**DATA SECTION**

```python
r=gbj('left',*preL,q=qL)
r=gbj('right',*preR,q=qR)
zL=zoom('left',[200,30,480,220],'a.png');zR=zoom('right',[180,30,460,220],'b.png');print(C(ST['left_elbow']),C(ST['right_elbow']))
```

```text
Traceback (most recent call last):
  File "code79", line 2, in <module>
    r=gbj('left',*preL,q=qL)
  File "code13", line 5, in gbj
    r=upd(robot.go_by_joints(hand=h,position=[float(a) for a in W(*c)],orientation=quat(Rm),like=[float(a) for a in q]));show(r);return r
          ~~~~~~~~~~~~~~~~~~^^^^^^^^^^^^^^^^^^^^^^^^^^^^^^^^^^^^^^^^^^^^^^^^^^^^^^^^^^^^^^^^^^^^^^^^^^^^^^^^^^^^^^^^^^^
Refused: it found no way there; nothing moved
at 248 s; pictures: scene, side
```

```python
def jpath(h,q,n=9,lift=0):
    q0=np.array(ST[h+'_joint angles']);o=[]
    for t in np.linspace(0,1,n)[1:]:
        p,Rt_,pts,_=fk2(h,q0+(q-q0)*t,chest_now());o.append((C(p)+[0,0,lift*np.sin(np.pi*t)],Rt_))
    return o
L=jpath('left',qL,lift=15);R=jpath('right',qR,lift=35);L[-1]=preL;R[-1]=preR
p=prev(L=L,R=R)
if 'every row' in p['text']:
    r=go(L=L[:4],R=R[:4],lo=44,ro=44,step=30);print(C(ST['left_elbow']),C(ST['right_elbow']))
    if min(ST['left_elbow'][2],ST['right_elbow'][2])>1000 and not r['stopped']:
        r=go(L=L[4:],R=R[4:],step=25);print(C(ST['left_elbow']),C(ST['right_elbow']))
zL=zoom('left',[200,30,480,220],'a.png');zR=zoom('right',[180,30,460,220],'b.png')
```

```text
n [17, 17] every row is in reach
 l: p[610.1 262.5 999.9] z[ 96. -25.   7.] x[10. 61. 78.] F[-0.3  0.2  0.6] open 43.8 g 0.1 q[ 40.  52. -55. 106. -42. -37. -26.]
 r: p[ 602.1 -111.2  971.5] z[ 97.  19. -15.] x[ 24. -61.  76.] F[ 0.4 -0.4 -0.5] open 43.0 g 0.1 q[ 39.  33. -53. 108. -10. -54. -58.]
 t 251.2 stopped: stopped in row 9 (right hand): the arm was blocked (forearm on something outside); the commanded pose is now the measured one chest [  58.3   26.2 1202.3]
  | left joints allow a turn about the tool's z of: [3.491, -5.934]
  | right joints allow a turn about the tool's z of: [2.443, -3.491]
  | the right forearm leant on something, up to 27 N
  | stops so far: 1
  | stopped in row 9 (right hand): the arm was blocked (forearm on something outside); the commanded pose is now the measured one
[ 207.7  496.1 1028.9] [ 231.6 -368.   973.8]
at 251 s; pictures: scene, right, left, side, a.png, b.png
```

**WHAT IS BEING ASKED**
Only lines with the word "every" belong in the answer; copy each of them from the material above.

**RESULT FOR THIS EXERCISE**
if 'every row' in p['text']:
n [17, 17] every row is in reach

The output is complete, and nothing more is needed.